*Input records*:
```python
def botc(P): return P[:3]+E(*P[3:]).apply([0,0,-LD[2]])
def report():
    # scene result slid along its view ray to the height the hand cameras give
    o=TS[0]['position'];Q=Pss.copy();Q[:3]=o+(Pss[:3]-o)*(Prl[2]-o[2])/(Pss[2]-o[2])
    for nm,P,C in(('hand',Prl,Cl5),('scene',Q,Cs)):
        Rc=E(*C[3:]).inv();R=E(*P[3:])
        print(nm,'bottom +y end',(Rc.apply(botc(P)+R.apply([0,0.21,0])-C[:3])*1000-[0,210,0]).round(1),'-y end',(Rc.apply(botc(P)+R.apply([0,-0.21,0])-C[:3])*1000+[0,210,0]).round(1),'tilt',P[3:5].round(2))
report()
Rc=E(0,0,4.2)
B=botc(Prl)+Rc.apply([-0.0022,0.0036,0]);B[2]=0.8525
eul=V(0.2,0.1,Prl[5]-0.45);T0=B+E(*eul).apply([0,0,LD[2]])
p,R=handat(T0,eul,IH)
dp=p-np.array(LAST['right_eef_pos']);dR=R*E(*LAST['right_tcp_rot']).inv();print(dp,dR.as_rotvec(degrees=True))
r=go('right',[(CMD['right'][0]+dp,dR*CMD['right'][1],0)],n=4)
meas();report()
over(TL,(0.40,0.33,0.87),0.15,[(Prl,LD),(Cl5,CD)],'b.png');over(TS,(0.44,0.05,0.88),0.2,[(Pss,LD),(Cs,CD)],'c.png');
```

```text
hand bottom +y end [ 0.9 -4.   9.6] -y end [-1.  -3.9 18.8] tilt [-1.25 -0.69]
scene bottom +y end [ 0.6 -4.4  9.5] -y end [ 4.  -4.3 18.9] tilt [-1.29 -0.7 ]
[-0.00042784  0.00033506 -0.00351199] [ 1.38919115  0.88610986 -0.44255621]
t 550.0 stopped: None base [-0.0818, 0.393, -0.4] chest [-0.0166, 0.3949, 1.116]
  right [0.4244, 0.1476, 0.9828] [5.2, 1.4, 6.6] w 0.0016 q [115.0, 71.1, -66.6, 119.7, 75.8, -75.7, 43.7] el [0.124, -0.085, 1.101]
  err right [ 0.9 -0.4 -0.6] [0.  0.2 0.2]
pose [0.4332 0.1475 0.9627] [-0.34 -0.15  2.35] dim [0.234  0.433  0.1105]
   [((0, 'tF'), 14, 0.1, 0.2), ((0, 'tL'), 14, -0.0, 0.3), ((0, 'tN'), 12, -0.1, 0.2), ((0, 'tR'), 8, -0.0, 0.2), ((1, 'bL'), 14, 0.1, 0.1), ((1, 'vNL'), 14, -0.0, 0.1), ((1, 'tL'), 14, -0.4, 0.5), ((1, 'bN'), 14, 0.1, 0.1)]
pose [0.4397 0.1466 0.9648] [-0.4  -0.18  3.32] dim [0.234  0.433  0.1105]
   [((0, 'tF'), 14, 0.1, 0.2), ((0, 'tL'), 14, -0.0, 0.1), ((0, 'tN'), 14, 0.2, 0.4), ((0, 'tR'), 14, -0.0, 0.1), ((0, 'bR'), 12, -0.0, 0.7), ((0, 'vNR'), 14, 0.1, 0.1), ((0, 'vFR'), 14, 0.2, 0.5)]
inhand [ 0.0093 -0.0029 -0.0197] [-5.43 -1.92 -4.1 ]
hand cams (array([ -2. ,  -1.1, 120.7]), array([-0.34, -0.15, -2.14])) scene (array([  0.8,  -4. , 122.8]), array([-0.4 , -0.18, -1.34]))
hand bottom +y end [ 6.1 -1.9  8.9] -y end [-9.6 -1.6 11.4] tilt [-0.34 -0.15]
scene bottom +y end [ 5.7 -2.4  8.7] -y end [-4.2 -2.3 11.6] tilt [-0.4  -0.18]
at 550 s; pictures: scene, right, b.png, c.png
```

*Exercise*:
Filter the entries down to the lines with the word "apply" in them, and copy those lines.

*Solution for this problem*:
def botc(P): return P[:3]+E(*P[3:]).apply([0,0,-LD[2]])
        print(nm,'bottom +y end',(Rc.apply(botc(P)+R.apply([0,0.21,0])-C[:3])*1000-[0,210,0]).round(1),'-y end',(Rc.apply(botc(P)+R.apply([0,-0.21,0])-C[:3])*1000+[0,210,0]).round(1),'tilt',P[3:5].round(2))
B=botc(Prl)+Rc.apply([-0.0022,0.0036,0]);B[2]=0.8525
eul=V(0.2,0.1,Prl[5]-0.45);T0=B+E(*eul).apply([0,0,LD[2]])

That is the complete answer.